Within a five-story building that Lief, a three-time Emmy Award-winning editor, purchased in 1996, Blue Table Post is hard to spot at first. The facility is nestled among a row of 19th and early 20th century homes on a quiet block, a decidedly non-standard setting that’s just the first sign of something different awaiting inside. Get buzzed into the walled courtyard, and a terraced garden lays in wait. Suddenly, the creative sanctuary Lief envisioned seems possible.
An All-In-One-Boutique
Editing, color grading, graphics and VFX — for film, TV, advertising, documentary, VR and more — are all at hand at Blue Table Post. But Lief, whose credits include Showtime’s Seven Deadly Sins and CNN’s “Inside Man,” knew not to stop there.
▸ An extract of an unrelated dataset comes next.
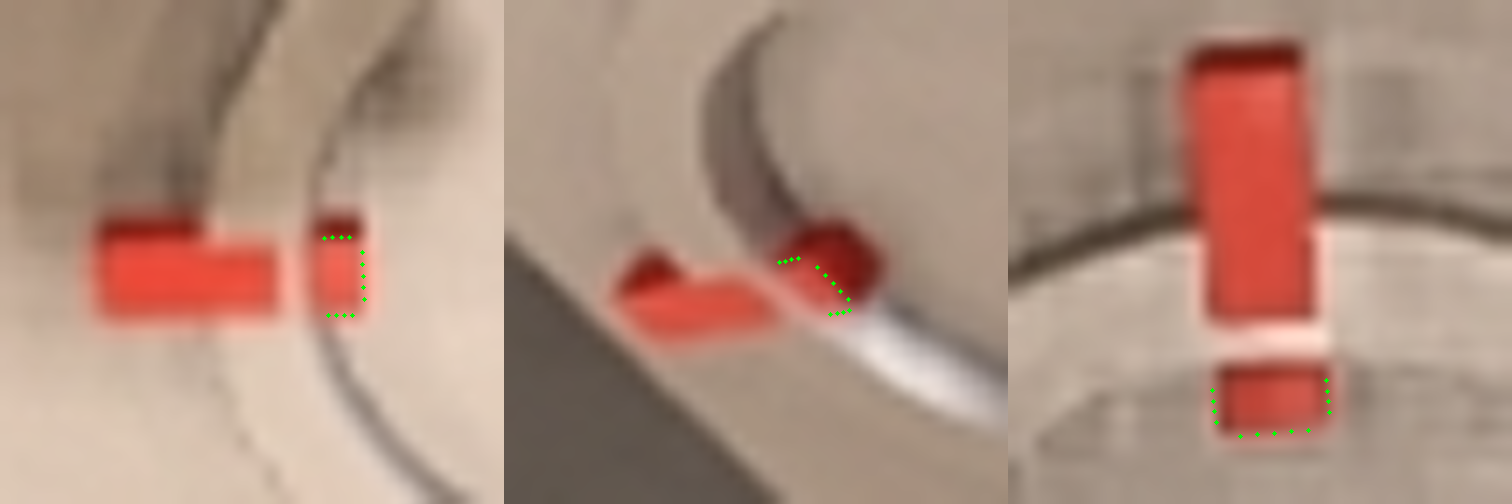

Audio stands at equal footing with all things visual via a 3-D Dolby Atmos Mix Room, designed by WSDG (Walters-Storyk Design Group) and helmed by Emmy Award-nominated recording mixer/sound designer Rich Cutler. The 250-square foot space is outfitted with an Avid S6 M-40 console and 20 speakers, including two Focal Twin Be-6 Nearfield Monitors and six ceiling-mounted JBL 8350’s, a 5’ x 9’ screen, and comprehensive analog outboard for VO recording in the 50 sq. ft. iso booth. All Avid systems are linked through Ardis Technologies’ DDP SAN.
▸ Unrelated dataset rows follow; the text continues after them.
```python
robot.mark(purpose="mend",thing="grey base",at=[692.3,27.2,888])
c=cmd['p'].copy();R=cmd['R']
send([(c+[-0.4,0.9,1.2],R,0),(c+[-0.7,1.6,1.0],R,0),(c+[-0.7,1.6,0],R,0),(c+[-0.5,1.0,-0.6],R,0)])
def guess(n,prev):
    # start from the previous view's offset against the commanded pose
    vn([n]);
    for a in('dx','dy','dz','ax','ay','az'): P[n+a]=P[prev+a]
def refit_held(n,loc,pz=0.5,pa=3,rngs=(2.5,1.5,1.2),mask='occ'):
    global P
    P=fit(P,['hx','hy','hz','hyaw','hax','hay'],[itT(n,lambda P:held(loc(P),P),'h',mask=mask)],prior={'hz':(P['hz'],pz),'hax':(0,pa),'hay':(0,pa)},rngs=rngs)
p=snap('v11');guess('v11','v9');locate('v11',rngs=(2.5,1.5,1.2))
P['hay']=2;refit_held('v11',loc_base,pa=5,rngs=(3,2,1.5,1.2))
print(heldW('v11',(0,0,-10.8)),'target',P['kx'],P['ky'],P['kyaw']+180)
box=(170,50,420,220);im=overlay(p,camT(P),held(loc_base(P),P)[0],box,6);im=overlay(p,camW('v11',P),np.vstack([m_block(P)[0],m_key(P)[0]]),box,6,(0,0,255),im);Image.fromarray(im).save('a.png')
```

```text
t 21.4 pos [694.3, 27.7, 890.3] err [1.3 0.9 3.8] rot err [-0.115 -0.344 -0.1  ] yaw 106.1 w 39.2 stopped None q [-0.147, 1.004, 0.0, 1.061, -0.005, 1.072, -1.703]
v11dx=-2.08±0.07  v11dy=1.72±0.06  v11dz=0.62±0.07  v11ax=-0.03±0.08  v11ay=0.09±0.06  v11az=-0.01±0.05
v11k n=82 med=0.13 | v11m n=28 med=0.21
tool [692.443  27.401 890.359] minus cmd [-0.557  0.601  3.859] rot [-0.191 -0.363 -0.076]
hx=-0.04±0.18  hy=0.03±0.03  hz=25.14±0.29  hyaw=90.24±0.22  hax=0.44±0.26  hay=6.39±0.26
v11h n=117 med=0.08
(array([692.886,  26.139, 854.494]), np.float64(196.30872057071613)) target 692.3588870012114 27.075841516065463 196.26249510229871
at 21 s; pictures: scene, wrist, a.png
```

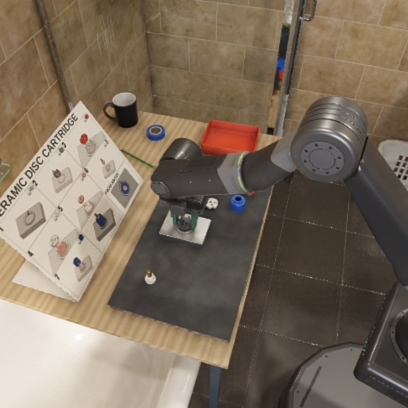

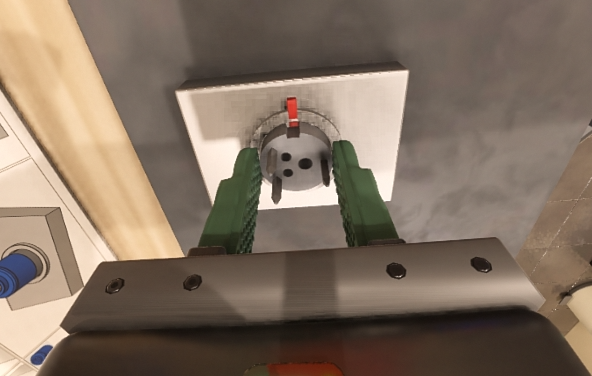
Asked for the impetus behind starting Blue Table Post, Lief — who lives with his family higher up in the building and frequently roughed it with showers at the local YMCA during construction — laughingly cites “insanity” before getting serious. “As an editor, sometimes I found myself getting more and more disconnected from a project,” he says. “Having the ability in one place to do everything meant a lot to me, and I thought it would appeal to other people. Cut, mix, color grade in the same place and for everyone to be able to communicate face-to-face, which gets lost sometimes these days.”
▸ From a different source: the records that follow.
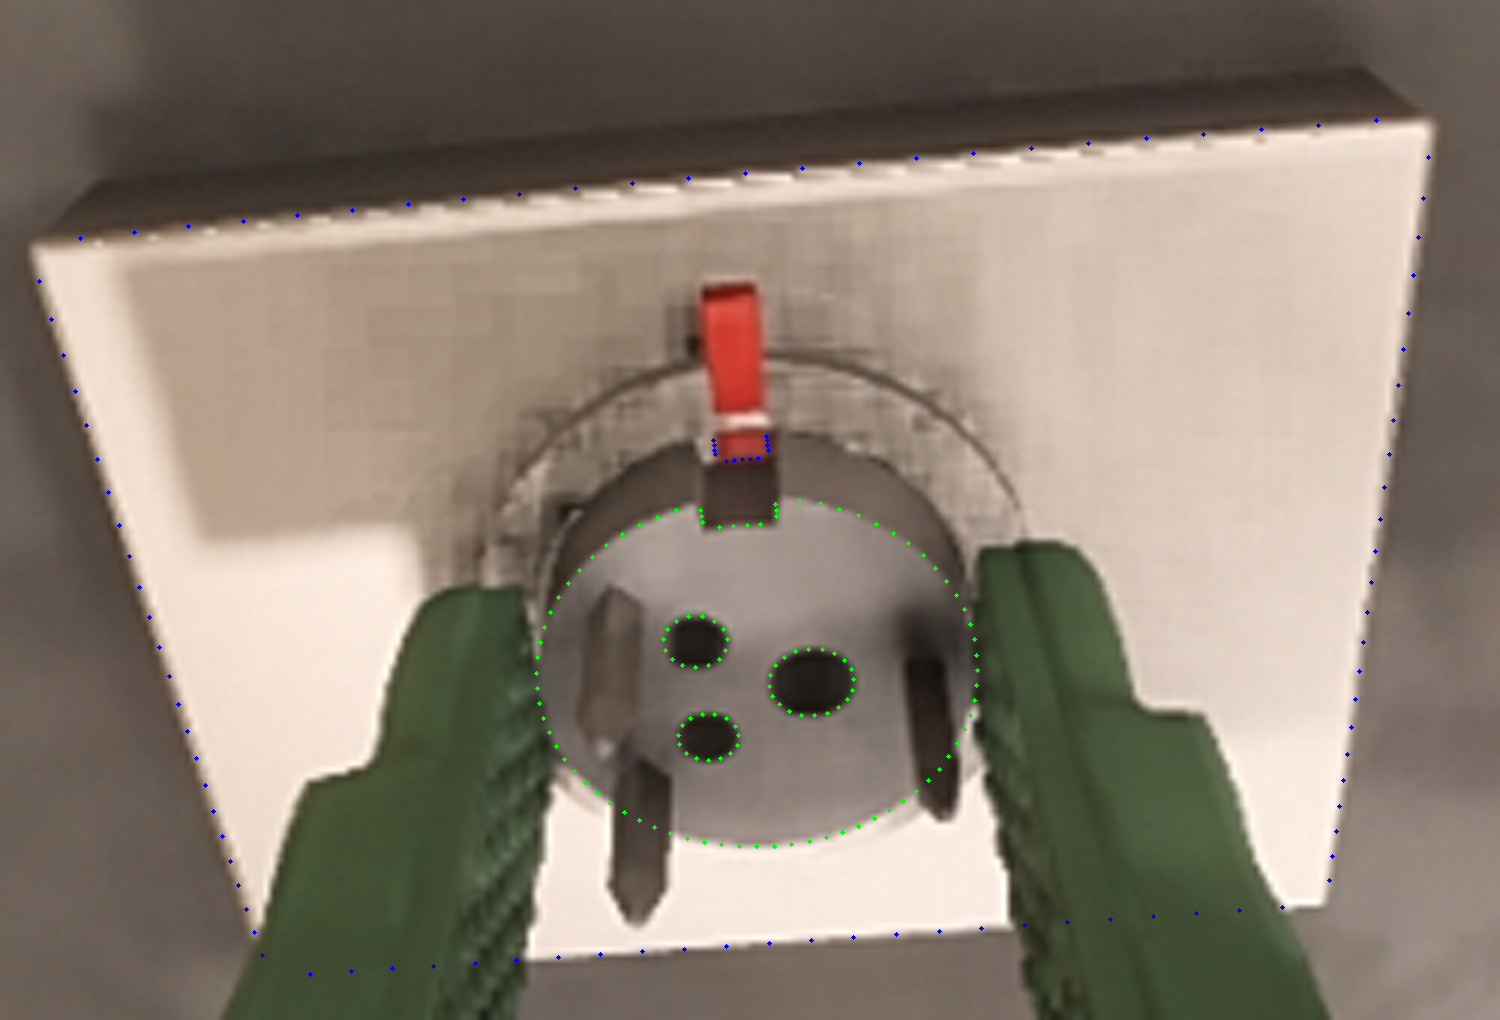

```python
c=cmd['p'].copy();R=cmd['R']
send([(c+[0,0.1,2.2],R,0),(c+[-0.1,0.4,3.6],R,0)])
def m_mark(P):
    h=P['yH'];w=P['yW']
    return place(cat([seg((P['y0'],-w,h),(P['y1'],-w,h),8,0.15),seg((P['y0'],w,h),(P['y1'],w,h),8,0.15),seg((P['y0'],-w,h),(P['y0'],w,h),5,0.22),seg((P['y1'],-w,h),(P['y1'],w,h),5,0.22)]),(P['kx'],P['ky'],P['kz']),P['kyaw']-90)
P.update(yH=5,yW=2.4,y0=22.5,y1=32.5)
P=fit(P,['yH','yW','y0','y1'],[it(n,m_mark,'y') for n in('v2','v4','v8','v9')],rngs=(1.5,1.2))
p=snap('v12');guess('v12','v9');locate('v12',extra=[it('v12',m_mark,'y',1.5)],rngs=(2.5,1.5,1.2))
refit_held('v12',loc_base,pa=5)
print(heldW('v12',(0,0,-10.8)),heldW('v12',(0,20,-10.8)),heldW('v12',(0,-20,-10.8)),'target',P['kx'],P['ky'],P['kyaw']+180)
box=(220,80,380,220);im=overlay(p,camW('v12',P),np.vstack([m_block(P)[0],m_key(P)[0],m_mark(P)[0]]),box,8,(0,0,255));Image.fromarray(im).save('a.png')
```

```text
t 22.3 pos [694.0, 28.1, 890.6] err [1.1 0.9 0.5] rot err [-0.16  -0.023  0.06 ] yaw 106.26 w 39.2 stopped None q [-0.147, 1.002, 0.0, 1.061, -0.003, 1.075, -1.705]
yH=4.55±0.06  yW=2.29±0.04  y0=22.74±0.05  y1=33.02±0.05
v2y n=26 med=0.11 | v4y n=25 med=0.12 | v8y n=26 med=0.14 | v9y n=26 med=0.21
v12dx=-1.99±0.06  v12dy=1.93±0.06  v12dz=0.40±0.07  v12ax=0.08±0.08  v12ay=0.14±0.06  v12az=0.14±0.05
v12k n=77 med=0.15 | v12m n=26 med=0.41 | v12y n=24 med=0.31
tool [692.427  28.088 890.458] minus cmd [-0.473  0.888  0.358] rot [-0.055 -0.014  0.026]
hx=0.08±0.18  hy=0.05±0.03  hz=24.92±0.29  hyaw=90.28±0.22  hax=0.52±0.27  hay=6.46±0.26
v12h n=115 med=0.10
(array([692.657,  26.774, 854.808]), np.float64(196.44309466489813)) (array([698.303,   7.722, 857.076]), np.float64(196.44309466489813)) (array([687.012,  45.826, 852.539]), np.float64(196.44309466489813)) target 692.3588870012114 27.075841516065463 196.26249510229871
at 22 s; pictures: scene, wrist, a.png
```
There’s a constant debate in the production and post world over which is better — the focused one-service shop or the all-under-one-roof facility. “Ultimately what matters is the end result,” points out Lief. “If you try to do it all and you don’t do it well, it’s a failure. Between the two choices of a place that does it all and not well, and between places that just do one thing really well, of course I’d rather have (the latter). So maybe it’s ambitious, but it helps being an editor because I know what I like. I have an opinion about what works, and that’s where I’m coming from.”
“The difference is not so much whether you’re a one-stop shop or a place that only focuses on one thing, but I think the real difference is being a boutique versus being a factory,” Cutler adds. “Whenever you go to any kind of a boutique for something, you’re probably going to get better quality than when you go to a factory because boutique is more interested. Anybody can go and buy the equipment, but at the end of the day, it’s the carpenter swinging the hammer that makes a difference.”
Garden Start
Serenity is really within reach at Blue Table Post, where the welcoming feng shui springs from the landscape just outside.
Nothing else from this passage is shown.